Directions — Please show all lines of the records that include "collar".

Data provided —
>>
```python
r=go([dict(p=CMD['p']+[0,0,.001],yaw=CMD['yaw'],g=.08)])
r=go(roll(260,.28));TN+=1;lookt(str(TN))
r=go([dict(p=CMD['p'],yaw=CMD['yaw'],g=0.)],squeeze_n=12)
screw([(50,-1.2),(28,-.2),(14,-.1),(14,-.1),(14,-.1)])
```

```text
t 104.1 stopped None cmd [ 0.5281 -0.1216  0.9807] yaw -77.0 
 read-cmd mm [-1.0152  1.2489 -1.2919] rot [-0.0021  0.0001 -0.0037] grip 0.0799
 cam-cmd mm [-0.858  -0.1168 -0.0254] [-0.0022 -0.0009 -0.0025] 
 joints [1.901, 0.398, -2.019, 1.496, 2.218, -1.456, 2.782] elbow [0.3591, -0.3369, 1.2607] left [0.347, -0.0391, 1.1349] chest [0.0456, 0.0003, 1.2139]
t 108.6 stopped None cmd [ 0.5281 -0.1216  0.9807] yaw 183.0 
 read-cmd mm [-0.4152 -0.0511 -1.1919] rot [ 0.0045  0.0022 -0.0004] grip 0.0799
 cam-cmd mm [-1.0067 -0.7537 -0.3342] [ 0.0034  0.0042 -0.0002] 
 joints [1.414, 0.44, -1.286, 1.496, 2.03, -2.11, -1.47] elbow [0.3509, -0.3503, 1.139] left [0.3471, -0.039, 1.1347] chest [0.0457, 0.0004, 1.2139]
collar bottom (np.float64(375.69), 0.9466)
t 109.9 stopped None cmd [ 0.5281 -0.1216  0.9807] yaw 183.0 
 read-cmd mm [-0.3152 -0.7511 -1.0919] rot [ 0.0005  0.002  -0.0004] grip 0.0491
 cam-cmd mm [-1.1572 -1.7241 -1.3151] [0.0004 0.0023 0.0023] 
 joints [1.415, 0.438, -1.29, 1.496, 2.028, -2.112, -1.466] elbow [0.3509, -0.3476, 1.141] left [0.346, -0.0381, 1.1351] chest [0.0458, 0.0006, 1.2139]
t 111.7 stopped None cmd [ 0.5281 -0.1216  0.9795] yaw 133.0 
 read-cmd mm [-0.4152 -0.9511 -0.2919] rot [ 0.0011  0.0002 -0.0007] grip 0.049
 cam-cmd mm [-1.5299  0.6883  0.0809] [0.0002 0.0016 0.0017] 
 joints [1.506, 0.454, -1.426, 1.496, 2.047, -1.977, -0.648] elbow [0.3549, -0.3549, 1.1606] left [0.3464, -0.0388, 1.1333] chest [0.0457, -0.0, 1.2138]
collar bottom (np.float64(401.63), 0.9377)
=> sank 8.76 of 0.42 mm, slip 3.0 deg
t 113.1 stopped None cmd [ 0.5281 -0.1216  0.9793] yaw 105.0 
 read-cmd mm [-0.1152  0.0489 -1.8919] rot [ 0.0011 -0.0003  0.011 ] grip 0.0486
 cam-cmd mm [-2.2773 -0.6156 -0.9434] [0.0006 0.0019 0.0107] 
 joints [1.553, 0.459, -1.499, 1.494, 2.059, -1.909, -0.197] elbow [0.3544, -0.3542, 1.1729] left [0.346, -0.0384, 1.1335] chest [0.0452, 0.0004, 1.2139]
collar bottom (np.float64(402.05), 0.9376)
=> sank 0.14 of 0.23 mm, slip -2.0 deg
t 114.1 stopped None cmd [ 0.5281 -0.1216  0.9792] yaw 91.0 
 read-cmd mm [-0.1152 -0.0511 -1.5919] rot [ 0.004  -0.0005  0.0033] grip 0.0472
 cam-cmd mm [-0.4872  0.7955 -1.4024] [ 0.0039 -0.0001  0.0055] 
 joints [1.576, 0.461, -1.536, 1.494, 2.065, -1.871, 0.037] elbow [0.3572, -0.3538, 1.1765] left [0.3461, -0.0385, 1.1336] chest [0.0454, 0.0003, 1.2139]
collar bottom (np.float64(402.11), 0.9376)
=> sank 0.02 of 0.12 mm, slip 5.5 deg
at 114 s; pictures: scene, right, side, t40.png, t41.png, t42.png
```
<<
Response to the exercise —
collar bottom (np.float64(375.69), 0.9466)
collar bottom (np.float64(401.63), 0.9377)
collar bottom (np.float64(402.05), 0.9376)
collar bottom (np.float64(402.11), 0.9376)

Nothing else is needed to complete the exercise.